The market has been at the forefront of a whirlwind of headlines these past few weeks. An Evergrande collapse knock-on effect seems relatively blown out of proportion for now. But worries over fuel shortages and a turkey-less Christmas are still getting airtime.
After BP warned its lack of lorry drivers could be a problem at pumps across the UK, panic fuel buying ensued this weekend.
The Petrol Retailers Association (PRA) claimed nearly 66% of its 5,500 stations ran dry on Sunday.
Insufficient meat’s a growing concern too. Nando’s doesn’t have enough chicken, and now there may not be enough turkey to go around this Christmas.
Earlier this year, Wetherspoon spoke of not having enough lorry drivers to haul drinks to its pubs.
That’s also a problem for AG Barr who, on top of transport issues, is also facing mounting challenges in accessing a key ingredient - CO2. Without it, profit for the remainder of the year could end up a bit flat.
Investors will be curious as to whether both firms have been able to sustain digital demand after bricks-and-mortar shopping resumed earlier this year.
Boohoo’s also been desperate to find ways to impress investors, after a messy few years leading to a reputation about as tarnished as the seams on its 99p dresses.
In an effort to prove the firm’s improved factory conditions, Boohoo opened up doors at a number of its UK manufacturing sites to prove it’s gone from talking the talk to walking the walk.
But, given the firm’s struggling share price over the past few years, it’s likely going to take a lot more than running a few facility tours to get investors back onside.
In terms of companies, some of the biggest names reporting earnings are:
Tuesday 28 September
Wednesday 29 September
Thursday 30 September
Friday 1 October
It’s important to highlight that this is just a look ahead, not a suggestion or recommendation that you buy or sell any of the securities mentioned.
Remember that everyone has their own goals and unique financial circumstances. These, along with your tolerance for investment risk and time horizon, should inform the mix of assets in your portfolio.

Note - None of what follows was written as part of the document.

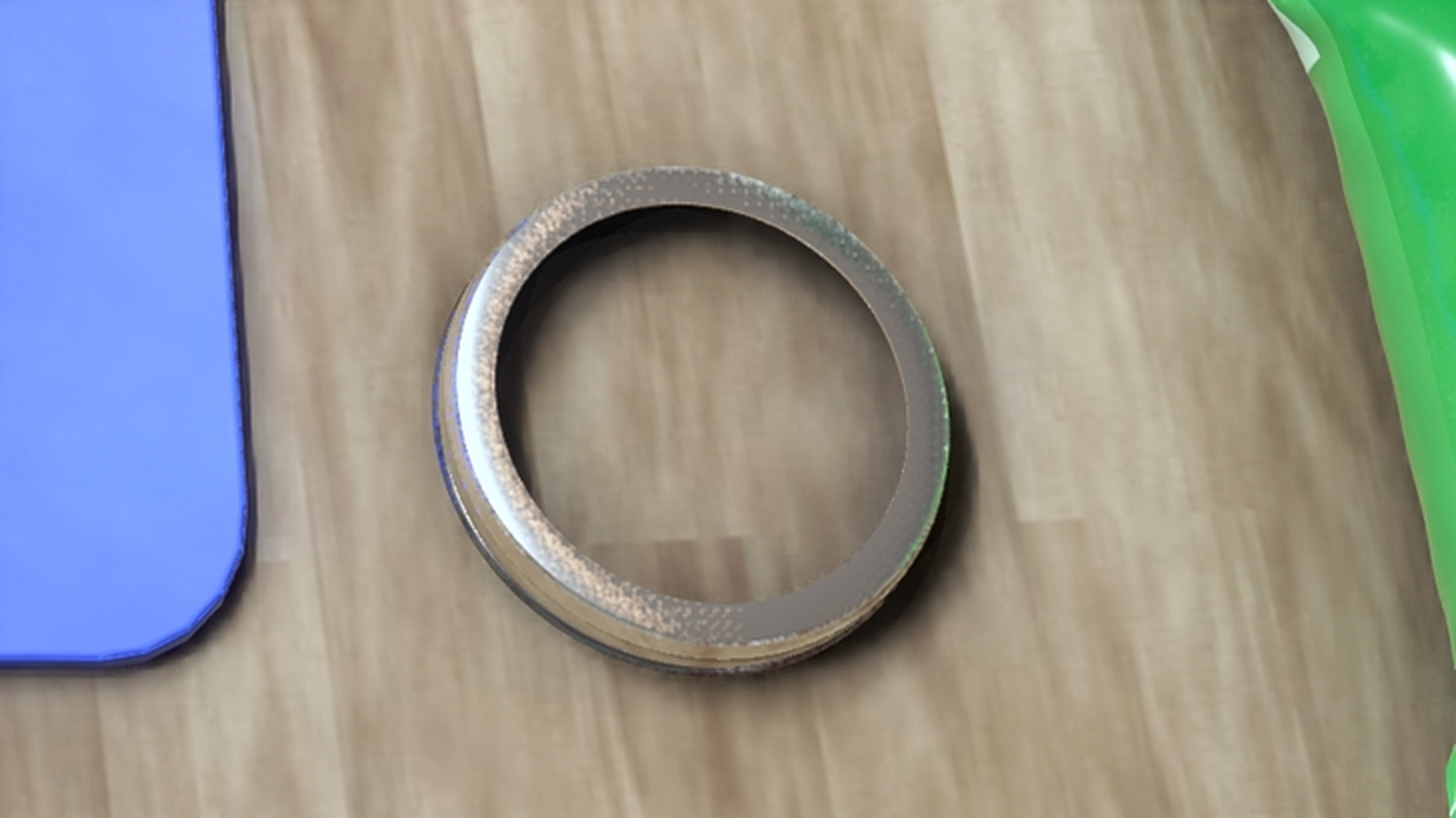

Our resource hub for investing in the stock market might make that blend a bit clearer for you and our guide on how to invest in stocks is a great start for first-time investors. If you are still unsure of how to pick investments, speak to a qualified financial advisor.
AG Barr, the drinks maker behind Scotland’s favourite orange beverage, was off to a good start this year.
In July, the Irn-Bru and Rubicon firm announced it was expecting full-year profit to be ahead of pre-pandemic levels. AG Barr attributed a successful rebound to more “on the go” shoppers who were back out and about, grabbing a beverage en-route to work or a day out shopping.
The hospitality sector was also to thank, with restaurants reopening doors and stocking up on its soft drinks.
Profits for the first half of the year are expected to be £134m, an 18% increase from last year.
Though looking forward, AG Barr’s second half might fizz out.
As the UK continues to face a CO2 shortage, several suppliers have now shut down factories in an effort to cope with record-high natural gas costs.
So it’s a battle to capture some of the little remaining CO2 on the market. And as demand for the gas increases, AG Barr’s profit margins could take a hit. Especially since the firm was already predicting a weaker second half even before all this talk of “we’re running out of everything” took off.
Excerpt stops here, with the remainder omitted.